Interrogé sur les qualités requises pour effectuer son travail, Patrick Gauchat indique que, en plus des compétences militaires et diplomatiques, «patience et compréhension» sont également nécessaires. «Il est important d’apprendre la culture, l’histoire et la situation générale de la région pour mieux comprendre les points de vue et les préoccupations des gens», poursuit-il. D’après lui, son équipe multinationale et multiculturelle constitue un atout: «Clairement, lorsqu’une mission de l’ONU doit composer avec plusieurs cultures, langues et religions, c’est un élément positif, car les gens ont ce respect de la diversité, interne et externe.»
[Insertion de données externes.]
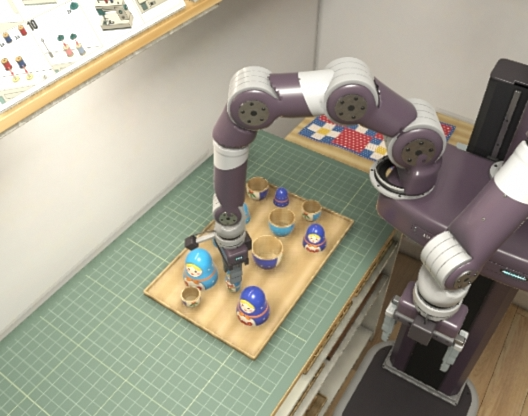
Évaluer les missions de paix de l’ONU

Depuis la création de l’ONUST en 1949, l’ONU a effectué de nombreuses missions de maintien de la paix à travers le monde. Actuellement, douze sont en cours. Ces missions ont parfois été critiquées, avec l’échec le plus notable au Rwanda en 1994, lors du retrait des Casques bleus au lieu d’un renforcement de mandat pour stopper le génocide. Feu Kofi Annan, qui dirigeait à l’époque les opérations de maintien de la paix de l’ONU à New York, a exprimé plus tard «d’amers regrets et une profonde tristesse» face à cette tragédie, la communauté internationale ayant failli à ses devoirs.
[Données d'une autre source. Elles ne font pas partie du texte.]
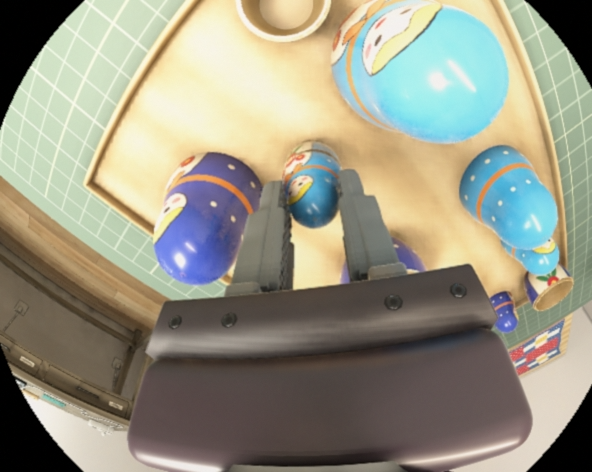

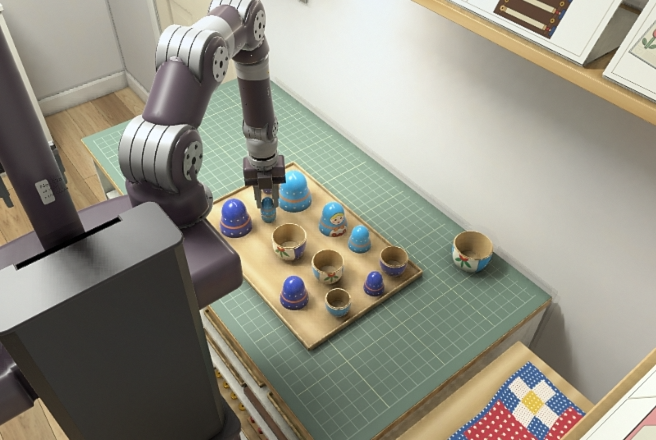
Patrick Gauchat estime que l’ONU s’est améliorée en tant qu’organisation depuis lors. Selon lui, la valeur d’une mission de maintien de la paix n’est pas toujours évidente. L’absence d’affrontements est non seulement vitale pour les populations locales, mais aussi un élément clé qui peut ouvrir la voie à une solution politique au conflit. «Nous ne devons pas être considérés comme les personnes qui font la paix, mais comme celles qui créent certaines conditions propices à la paix», affirme-t-il.
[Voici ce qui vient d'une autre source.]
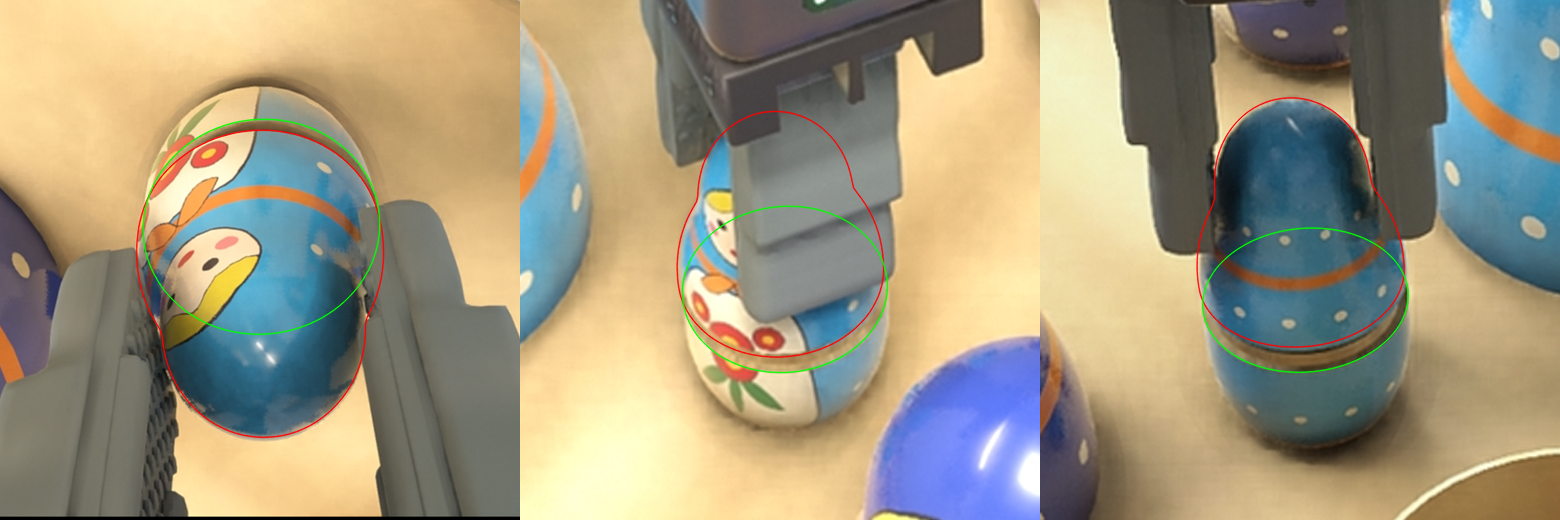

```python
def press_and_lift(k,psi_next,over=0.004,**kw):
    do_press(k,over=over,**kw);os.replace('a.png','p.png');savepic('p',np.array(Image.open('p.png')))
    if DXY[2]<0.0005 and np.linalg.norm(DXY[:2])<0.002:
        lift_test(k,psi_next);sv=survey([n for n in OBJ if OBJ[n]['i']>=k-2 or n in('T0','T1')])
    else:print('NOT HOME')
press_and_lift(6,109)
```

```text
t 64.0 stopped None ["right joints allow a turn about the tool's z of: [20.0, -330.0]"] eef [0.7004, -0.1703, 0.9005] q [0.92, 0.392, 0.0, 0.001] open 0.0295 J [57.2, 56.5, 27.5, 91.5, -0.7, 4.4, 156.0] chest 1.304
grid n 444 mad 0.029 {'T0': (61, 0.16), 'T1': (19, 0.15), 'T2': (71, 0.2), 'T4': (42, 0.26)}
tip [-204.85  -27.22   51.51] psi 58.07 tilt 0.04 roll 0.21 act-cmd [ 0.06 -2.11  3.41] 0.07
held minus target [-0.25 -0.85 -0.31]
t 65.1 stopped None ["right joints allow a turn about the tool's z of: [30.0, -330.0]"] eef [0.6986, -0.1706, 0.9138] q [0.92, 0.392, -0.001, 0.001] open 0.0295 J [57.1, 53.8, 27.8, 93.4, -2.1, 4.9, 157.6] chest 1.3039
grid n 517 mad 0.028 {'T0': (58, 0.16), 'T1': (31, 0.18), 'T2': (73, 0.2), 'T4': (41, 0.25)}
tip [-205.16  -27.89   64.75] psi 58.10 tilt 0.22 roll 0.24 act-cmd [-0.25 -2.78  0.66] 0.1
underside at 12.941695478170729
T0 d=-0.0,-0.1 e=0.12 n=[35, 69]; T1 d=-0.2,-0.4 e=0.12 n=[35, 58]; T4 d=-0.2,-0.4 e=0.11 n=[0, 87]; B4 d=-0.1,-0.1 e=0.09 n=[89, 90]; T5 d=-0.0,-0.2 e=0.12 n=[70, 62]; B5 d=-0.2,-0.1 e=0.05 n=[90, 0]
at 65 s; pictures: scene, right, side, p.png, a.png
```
À propos de l’absence de paix durable au Proche-Orient après toutes ces années, Patrick Gauchat dit préférer voir le côté positif, soulignant le fait que les cessez-le-feu de 1948 se sont transformés par la suite en traités de paix entre Israël et deux de ses voisins, la Jordanie et l’Égypte. Mais il admet que le conflit israélo-palestinien actuel représente «l’une des questions clés pour résoudre tous les conflits au Proche-Orient».

Des défis

Le principal défi pour le maintien de la paix en ce moment est la pandémie de Covid-19, estime Patrick Gauchat. Selon lui, les efforts de paix au niveau politique, au Proche-Orient et ailleurs, ont été «dilués» alors que le monde luttait contre la pandémie. Tandis que les militaires poursuivent leurs opérations tactiques sur le terrain, moins d’énergie est déployée pour trouver des solutions politiques durables aux conflits.

Sur le plan personnel, Patrick Gauchat a dû relever un autre défi: quitter une vie relativement confortable en Suisse. «Vous laissez derrière vous votre réseau et vos amis, et c’est difficile, surtout si vous changez de pays tous les un à trois ans.»

Comment donc surmonter cela? «Depuis tout petit, j’aime voyager, découvrir d’autres paysages, langues, cultures, géographies et histoires. Cela me pousse à apprendre à connaître de nouvelles sociétés», confie Patrick Gauchat. «Si vous avez les aptitudes à nouer de nouvelles relations, à adopter de nouvelles manières de faire les choses, vous pouvez vous débrouiller dans la vie.»